En todo caso, aun acogiendo el motivo, el recurso carecería de posibilidades, pues daría lo mismo que el cese de la actividad hubiese ocurrido en la fecha que la premisa impugnada consigna o un mes después, habida cuenta de la amplitud con que ha sido sobrepasado el término de caducidad de la acción (artículo 59.2 del Estatuto de los Trabajadores).
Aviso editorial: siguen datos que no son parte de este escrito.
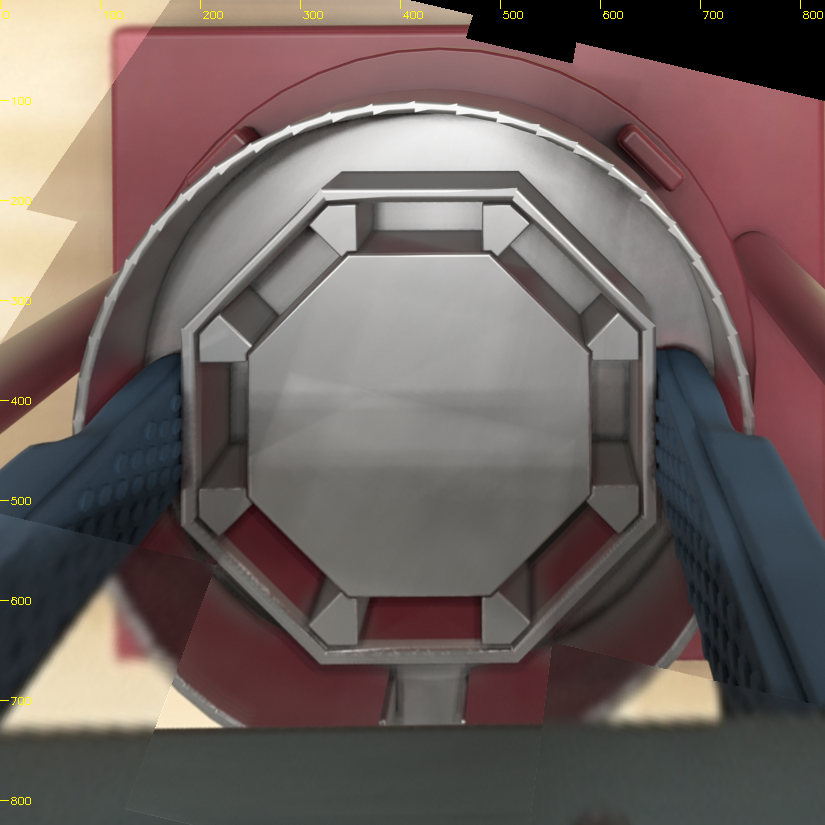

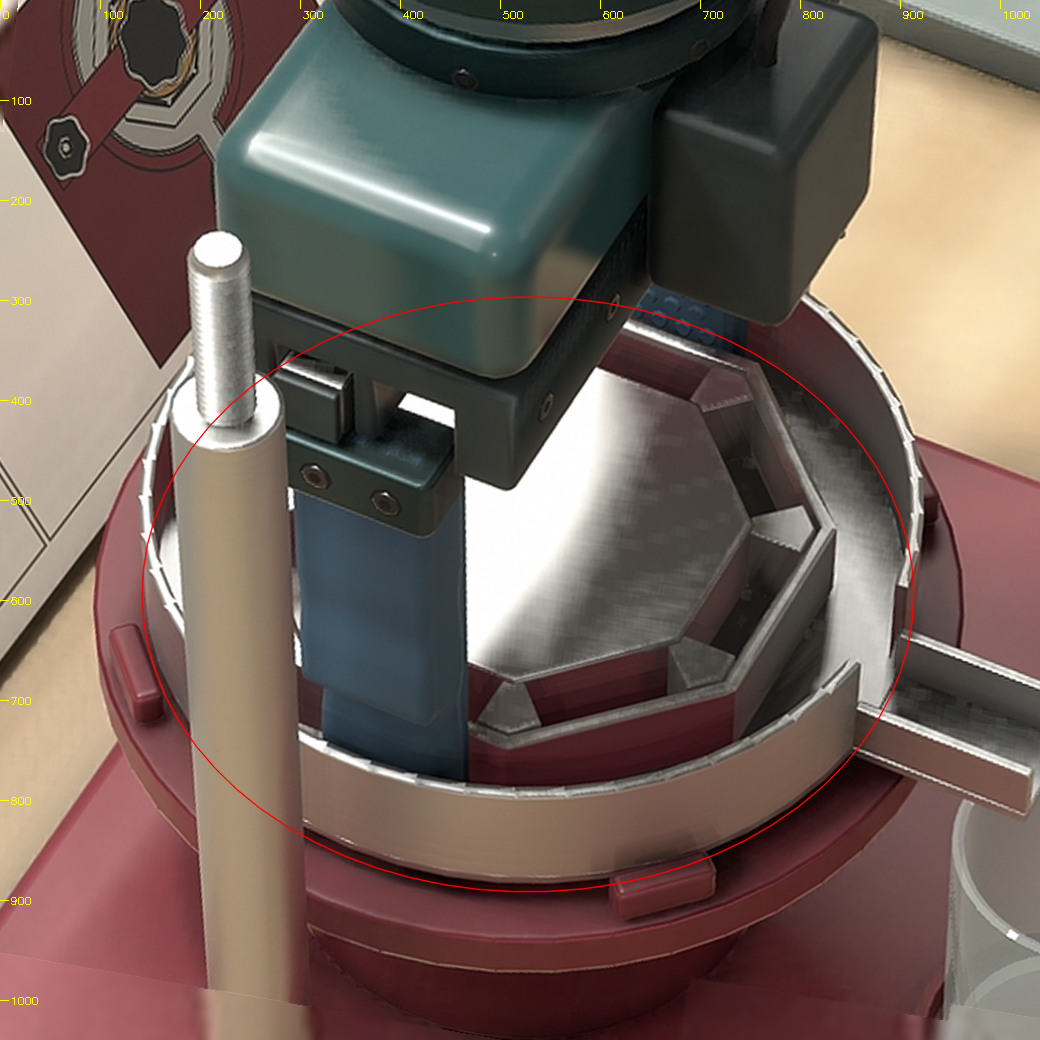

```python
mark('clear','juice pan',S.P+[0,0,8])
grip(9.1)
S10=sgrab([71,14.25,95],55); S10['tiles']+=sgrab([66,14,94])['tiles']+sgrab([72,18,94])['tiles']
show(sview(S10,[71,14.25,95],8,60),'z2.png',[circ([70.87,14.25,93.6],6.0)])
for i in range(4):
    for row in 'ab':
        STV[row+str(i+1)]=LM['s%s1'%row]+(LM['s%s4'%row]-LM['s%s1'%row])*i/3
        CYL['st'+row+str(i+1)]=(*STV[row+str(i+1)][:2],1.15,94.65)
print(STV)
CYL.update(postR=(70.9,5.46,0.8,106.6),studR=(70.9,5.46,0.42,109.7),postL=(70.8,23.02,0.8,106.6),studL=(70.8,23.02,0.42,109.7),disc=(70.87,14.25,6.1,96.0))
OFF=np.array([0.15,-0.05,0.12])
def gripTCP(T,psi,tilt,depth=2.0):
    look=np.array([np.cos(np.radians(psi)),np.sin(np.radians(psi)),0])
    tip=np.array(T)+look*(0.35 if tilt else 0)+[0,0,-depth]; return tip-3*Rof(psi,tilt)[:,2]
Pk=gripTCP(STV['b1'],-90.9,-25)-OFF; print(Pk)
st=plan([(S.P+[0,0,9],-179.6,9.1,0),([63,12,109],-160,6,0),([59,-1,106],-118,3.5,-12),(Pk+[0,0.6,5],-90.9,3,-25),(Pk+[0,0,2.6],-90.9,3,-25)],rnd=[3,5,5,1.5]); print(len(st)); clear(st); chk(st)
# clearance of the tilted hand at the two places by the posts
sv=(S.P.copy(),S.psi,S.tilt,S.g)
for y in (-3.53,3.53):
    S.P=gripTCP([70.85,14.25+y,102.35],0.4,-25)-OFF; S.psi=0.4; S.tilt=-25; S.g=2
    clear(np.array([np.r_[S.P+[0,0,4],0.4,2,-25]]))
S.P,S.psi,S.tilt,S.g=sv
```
No hace falta demasiado esfuerzo, para desechar los peregrinos, aunque breves razonamientos, con los que el actor pretende eximirse de la carga de probar el hecho del despido. Invocar aquí el indubio pro operario carece de fundamento, en primer lugar porque se trata de un principio relativo a la interpretación y aplicación de las normas, que la ley positiva recoge en el artículo 3º.3 del Estatuto de los Trabajadores y en segundo término, porque la falta de prueba de un dato sustancial no crea dudas en el Juez, sino que desencadena los efectos jurídicos propios de la desatención o insatisfacción de la carga procesal por parte del litigante sobre el que pesa.
Por cuanto antecede,
FALLAMOS
Que, desestimando el recurso de suplicación interpuesto por D. E. R. M. frente a la sentencia dictada el veintinueve de mayo de mil novecientos noventa y nueve por el Juzgado de lo Social número 3 de Gijón en proceso suscitado sobre despido por dicho recurrente contra la empresa C.I., S.L., debemos confirmar y confirmamos la resolución impugnada.